If you consider the circle represented by a series of line segments, the end points of the line segments lie exactly on the circle (ignoring the pixel grid). The biggest deviation between the real circle and our line segment representation occurs in the center of each line segment, and this error is the same for all of the line segments.
Looking at the first segment from the x-axis going anti-clockwise, its two endpoints are:
A = (r, 0)
B = (r . cos(th), r . sin(th))
where r is the radius of the circle and th is the angle covered by each line segment (e.g. if we have 720 points then each line segment covers 0.5 degree so th would be 0.5 degrees).
The midpoint of this line segment is at
M = A + (B - A) / 2
= (r, 0) + (r (cos(th) - 1) / 2, r . sin(th) / 2)

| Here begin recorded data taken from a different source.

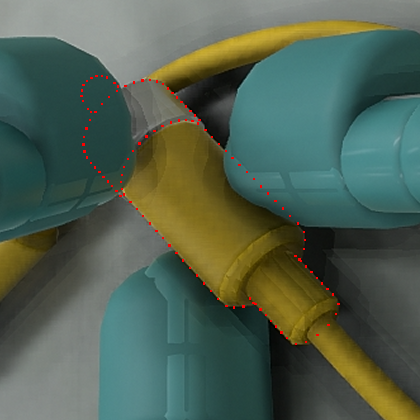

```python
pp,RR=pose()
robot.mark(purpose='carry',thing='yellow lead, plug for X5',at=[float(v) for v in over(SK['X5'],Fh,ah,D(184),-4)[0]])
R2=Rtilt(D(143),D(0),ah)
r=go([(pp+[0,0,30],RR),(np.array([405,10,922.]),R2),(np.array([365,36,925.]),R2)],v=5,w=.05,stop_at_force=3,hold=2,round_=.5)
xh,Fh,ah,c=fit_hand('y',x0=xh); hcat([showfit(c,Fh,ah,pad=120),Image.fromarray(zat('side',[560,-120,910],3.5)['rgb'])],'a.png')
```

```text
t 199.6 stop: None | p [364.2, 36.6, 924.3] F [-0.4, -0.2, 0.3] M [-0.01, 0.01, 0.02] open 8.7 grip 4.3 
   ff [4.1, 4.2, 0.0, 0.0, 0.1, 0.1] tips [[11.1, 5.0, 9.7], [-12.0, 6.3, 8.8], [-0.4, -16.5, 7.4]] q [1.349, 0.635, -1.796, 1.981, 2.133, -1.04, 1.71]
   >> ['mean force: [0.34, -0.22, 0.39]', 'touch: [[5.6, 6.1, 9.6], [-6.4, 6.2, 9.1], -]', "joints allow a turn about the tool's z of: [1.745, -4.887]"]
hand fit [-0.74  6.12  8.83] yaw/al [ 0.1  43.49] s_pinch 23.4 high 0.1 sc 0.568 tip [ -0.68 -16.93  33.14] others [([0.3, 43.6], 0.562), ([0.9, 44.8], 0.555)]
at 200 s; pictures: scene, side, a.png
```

= (r / 2) . (1 + cos(th), sin(th))
and the distance from the origin to the point is
l = (r / 2) . sqrt((1 + cos(th))^2 + (sin(th))^2)

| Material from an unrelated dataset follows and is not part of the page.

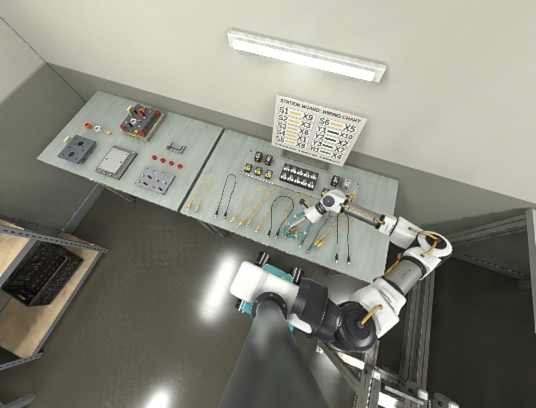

= (r / 2) . sqrt(2) . sqrt(1 + cos(th))
If our line segment representation were perfect then this length should be equal to the radius (the midpoint of the line segment should fall on the circle). Normally there'll be some error and this point will be slightly less than the radius. The error is
e = r - l
= r . (1 - sqrt(2) . sqrt(1 + cos(th)) / 2)

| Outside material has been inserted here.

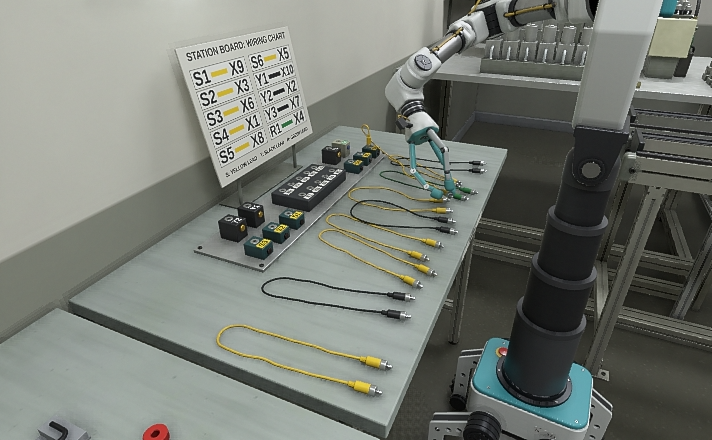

Rearranging so we have th in terms of e and r
2 . e / r = 2 - sqrt(2) . sqrt(1 + cos(th))
sqrt(2) . sqrt(1 + cos(th)) = 2 . (1 - e / r)
1 + cos(th) = 2 . (1 - e / r)^2
th = arccos(2 . (1 - e / r)^2 - 1)
This lets us calculate the maximum angle we can have between each point to achieve a certain error. For example, say we're drawing a circle with a radius of 100 pixels and we want a maximum error of 0.5 pixels. We can calculate
th = arccos(2 . (1 - 0.5 / 100)^2 - 1))
= 11.46 degrees
This corresponds to ceil(360 / 11.46) = 32 points. So if we draw a circle of radius 100 using 32 points our worst pixel will be off by less than a half which should mean every pixel we draw will be in the correct place (ignoring aliasing).
This kind of analysis can be performed for ellipses too, but in the spirit of all good maths that is left as an exercise for the reader ;) (the only difference is determining where the maximum error occurs).
as many as the resolution you are using requires, or as many as the visual result requires an accurate representation. It's difficult to say, and mostly depends on what you want to achieve. In a CAD program, having a circle visually similar to an octagon could be annoying. On the other hand, if you are programming a game on the iphone, if the wheel of a car looks like an octagon it's not a big deal.
A possible strategy you could use is to evaluate the length of each segment with respect to the resolution of the current view, and if longer than, say, 3 pixels, increase the number of vertexes you use, but only for the visible segments. This way, you increase the resolution when zooming in, but you don't have to describe vertexes you are not going to draw.